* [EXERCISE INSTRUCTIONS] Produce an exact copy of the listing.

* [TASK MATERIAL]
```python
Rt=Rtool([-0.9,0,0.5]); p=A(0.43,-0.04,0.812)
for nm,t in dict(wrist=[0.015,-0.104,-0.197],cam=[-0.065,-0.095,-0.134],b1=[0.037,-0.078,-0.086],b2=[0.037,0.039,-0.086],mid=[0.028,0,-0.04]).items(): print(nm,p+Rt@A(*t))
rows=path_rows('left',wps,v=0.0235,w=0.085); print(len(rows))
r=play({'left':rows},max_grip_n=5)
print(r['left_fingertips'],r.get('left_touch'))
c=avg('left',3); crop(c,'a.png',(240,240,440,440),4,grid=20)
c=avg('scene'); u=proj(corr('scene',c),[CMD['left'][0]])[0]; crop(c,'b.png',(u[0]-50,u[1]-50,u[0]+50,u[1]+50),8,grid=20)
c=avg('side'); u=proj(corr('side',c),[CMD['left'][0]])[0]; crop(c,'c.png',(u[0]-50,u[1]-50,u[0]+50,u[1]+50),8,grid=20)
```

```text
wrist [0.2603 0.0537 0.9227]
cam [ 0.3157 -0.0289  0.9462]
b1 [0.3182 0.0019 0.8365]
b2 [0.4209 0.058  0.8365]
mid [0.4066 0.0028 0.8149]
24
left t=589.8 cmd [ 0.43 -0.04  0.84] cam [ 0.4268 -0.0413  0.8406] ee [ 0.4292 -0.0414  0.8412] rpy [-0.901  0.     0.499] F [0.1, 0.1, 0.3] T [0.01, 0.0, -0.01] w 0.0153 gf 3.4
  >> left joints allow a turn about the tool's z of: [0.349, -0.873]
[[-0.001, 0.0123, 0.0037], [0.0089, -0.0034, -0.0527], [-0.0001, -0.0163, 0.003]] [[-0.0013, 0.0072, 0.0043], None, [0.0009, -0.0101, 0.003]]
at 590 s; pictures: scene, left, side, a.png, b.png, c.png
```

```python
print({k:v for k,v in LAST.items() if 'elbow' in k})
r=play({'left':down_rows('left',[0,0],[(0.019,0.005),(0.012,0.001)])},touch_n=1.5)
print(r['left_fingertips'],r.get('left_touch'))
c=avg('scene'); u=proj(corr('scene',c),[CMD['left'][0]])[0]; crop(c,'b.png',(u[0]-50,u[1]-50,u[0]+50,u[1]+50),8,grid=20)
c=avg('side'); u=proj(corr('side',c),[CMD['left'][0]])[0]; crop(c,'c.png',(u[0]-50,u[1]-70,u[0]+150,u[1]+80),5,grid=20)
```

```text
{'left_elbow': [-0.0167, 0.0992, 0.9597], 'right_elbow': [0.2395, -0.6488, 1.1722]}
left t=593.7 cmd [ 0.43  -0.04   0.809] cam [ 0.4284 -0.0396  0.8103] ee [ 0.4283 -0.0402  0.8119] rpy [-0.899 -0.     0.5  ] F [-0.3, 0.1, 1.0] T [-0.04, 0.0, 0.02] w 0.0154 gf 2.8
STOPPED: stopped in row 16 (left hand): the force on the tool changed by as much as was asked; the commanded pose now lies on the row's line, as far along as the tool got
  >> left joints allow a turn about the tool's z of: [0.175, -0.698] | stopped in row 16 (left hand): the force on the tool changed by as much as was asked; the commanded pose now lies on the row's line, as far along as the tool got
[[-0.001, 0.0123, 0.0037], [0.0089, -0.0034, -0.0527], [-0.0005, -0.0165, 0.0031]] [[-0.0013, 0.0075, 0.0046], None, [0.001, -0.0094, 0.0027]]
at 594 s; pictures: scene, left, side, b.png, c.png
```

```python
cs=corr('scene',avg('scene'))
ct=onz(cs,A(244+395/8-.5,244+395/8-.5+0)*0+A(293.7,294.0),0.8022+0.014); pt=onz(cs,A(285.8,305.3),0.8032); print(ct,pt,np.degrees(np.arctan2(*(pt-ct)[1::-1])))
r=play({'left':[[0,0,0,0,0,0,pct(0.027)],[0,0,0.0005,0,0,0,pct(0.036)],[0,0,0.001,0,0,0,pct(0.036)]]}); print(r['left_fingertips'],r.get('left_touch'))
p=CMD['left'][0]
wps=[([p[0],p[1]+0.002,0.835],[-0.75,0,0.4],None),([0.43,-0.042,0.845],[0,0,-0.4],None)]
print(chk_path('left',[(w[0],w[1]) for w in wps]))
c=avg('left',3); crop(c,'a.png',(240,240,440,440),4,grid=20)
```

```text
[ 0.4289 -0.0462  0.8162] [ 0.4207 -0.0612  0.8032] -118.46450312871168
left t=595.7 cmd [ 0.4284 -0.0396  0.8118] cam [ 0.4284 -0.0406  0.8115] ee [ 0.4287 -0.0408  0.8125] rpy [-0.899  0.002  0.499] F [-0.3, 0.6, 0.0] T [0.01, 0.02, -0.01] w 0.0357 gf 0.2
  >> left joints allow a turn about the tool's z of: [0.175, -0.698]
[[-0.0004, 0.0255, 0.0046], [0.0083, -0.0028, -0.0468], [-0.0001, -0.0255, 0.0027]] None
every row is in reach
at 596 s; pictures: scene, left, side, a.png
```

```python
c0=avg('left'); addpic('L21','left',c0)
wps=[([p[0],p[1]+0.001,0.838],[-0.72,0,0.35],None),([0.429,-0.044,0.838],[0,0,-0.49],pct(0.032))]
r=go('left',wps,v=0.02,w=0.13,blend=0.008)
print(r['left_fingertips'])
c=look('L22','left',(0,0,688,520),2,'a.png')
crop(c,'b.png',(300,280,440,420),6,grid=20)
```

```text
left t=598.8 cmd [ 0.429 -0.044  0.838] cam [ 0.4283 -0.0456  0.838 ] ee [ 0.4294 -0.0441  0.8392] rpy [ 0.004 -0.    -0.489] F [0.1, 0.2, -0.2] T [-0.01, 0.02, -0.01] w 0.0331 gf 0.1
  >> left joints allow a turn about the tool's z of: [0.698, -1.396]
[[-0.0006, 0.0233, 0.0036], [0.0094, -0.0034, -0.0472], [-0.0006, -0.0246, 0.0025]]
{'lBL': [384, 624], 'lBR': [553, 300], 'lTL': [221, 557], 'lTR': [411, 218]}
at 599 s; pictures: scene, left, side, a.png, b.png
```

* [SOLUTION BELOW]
```python
Rt=Rtool([-0.9,0,0.5]); p=A(0.43,-0.04,0.812)
for nm,t in dict(wrist=[0.015,-0.104,-0.197],cam=[-0.065,-0.095,-0.134],b1=[0.037,-0.078,-0.086],b2=[0.037,0.039,-0.086],mid=[0.028,0,-0.04]).items(): print(nm,p+Rt@A(*t))
rows=path_rows('left',wps,v=0.0235,w=0.085); print(len(rows))
r=play({'left':rows},max_grip_n=5)
print(r['left_fingertips'],r.get('left_touch'))
c=avg('left',3); crop(c,'a.png',(240,240,440,440),4,grid=20)
c=avg('scene'); u=proj(corr('scene',c),[CMD['left'][0]])[0]; crop(c,'b.png',(u[0]-50,u[1]-50,u[0]+50,u[1]+50),8,grid=20)
c=avg('side'); u=proj(corr('side',c),[CMD['left'][0]])[0]; crop(c,'c.png',(u[0]-50,u[1]-50,u[0]+50,u[1]+50),8,grid=20)
```

```text
wrist [0.2603 0.0537 0.9227]
cam [ 0.3157 -0.0289  0.9462]
b1 [0.3182 0.0019 0.8365]
b2 [0.4209 0.058  0.8365]
mid [0.4066 0.0028 0.8149]
24
left t=589.8 cmd [ 0.43 -0.04  0.84] cam [ 0.4268 -0.0413  0.8406] ee [ 0.4292 -0.0414  0.8412] rpy [-0.901  0.     0.499] F [0.1, 0.1, 0.3] T [0.01, 0.0, -0.01] w 0.0153 gf 3.4
  >> left joints allow a turn about the tool's z of: [0.349, -0.873]
[[-0.001, 0.0123, 0.0037], [0.0089, -0.0034, -0.0527], [-0.0001, -0.0163, 0.003]] [[-0.0013, 0.0072, 0.0043], None, [0.0009, -0.0101, 0.003]]
at 590 s; pictures: scene, left, side, a.png, b.png, c.png
```

```python
print({k:v for k,v in LAST.items() if 'elbow' in k})
r=play({'left':down_rows('left',[0,0],[(0.019,0.005),(0.012,0.001)])},touch_n=1.5)
print(r['left_fingertips'],r.get('left_touch'))
c=avg('scene'); u=proj(corr('scene',c),[CMD['left'][0]])[0]; crop(c,'b.png',(u[0]-50,u[1]-50,u[0]+50,u[1]+50),8,grid=20)
c=avg('side'); u=proj(corr('side',c),[CMD['left'][0]])[0]; crop(c,'c.png',(u[0]-50,u[1]-70,u[0]+150,u[1]+80),5,grid=20)
```

```text
{'left_elbow': [-0.0167, 0.0992, 0.9597], 'right_elbow': [0.2395, -0.6488, 1.1722]}
left t=593.7 cmd [ 0.43  -0.04   0.809] cam [ 0.4284 -0.0396  0.8103] ee [ 0.4283 -0.0402  0.8119] rpy [-0.899 -0.     0.5  ] F [-0.3, 0.1, 1.0] T [-0.04, 0.0, 0.02] w 0.0154 gf 2.8
STOPPED: stopped in row 16 (left hand): the force on the tool changed by as much as was asked; the commanded pose now lies on the row's line, as far along as the tool got
  >> left joints allow a turn about the tool's z of: [0.175, -0.698] | stopped in row 16 (left hand): the force on the tool changed by as much as was asked; the commanded pose now lies on the row's line, as far along as the tool got
[[-0.001, 0.0123, 0.0037], [0.0089, -0.0034, -0.0527], [-0.0005, -0.0165, 0.0031]] [[-0.0013, 0.0075, 0.0046], None, [0.001, -0.0094, 0.0027]]
at 594 s; pictures: scene, left, side, b.png, c.png
```

```python
cs=corr('scene',avg('scene'))
ct=onz(cs,A(244+395/8-.5,244+395/8-.5+0)*0+A(293.7,294.0),0.8022+0.014); pt=onz(cs,A(285.8,305.3),0.8032); print(ct,pt,np.degrees(np.arctan2(*(pt-ct)[1::-1])))
r=play({'left':[[0,0,0,0,0,0,pct(0.027)],[0,0,0.0005,0,0,0,pct(0.036)],[0,0,0.001,0,0,0,pct(0.036)]]}); print(r['left_fingertips'],r.get('left_touch'))
p=CMD['left'][0]
wps=[([p[0],p[1]+0.002,0.835],[-0.75,0,0.4],None),([0.43,-0.042,0.845],[0,0,-0.4],None)]
print(chk_path('left',[(w[0],w[1]) for w in wps]))
c=avg('left',3); crop(c,'a.png',(240,240,440,440),4,grid=20)
```

```text
[ 0.4289 -0.0462  0.8162] [ 0.4207 -0.0612  0.8032] -118.46450312871168
left t=595.7 cmd [ 0.4284 -0.0396  0.8118] cam [ 0.4284 -0.0406  0.8115] ee [ 0.4287 -0.0408  0.8125] rpy [-0.899  0.002  0.499] F [-0.3, 0.6, 0.0] T [0.01, 0.02, -0.01] w 0.0357 gf 0.2
  >> left joints allow a turn about the tool's z of: [0.175, -0.698]
[[-0.0004, 0.0255, 0.0046], [0.0083, -0.0028, -0.0468], [-0.0001, -0.0255, 0.0027]] None
every row is in reach
at 596 s; pictures: scene, left, side, a.png
```

```python
c0=avg('left'); addpic('L21','left',c0)
wps=[([p[0],p[1]+0.001,0.838],[-0.72,0,0.35],None),([0.429,-0.044,0.838],[0,0,-0.49],pct(0.032))]
r=go('left',wps,v=0.02,w=0.13,blend=0.008)
print(r['left_fingertips'])
c=look('L22','left',(0,0,688,520),2,'a.png')
crop(c,'b.png',(300,280,440,420),6,grid=20)
```

```text
left t=598.8 cmd [ 0.429 -0.044  0.838] cam [ 0.4283 -0.0456  0.838 ] ee [ 0.4294 -0.0441  0.8392] rpy [ 0.004 -0.    -0.489] F [0.1, 0.2, -0.2] T [-0.01, 0.02, -0.01] w 0.0331 gf 0.1
  >> left joints allow a turn about the tool's z of: [0.698, -1.396]
[[-0.0006, 0.0233, 0.0036], [0.0094, -0.0034, -0.0472], [-0.0006, -0.0246, 0.0025]]
{'lBL': [384, 624], 'lBR': [553, 300], 'lTL': [221, 557], 'lTR': [411, 218]}
at 599 s; pictures: scene, left, side, a.png, b.png
```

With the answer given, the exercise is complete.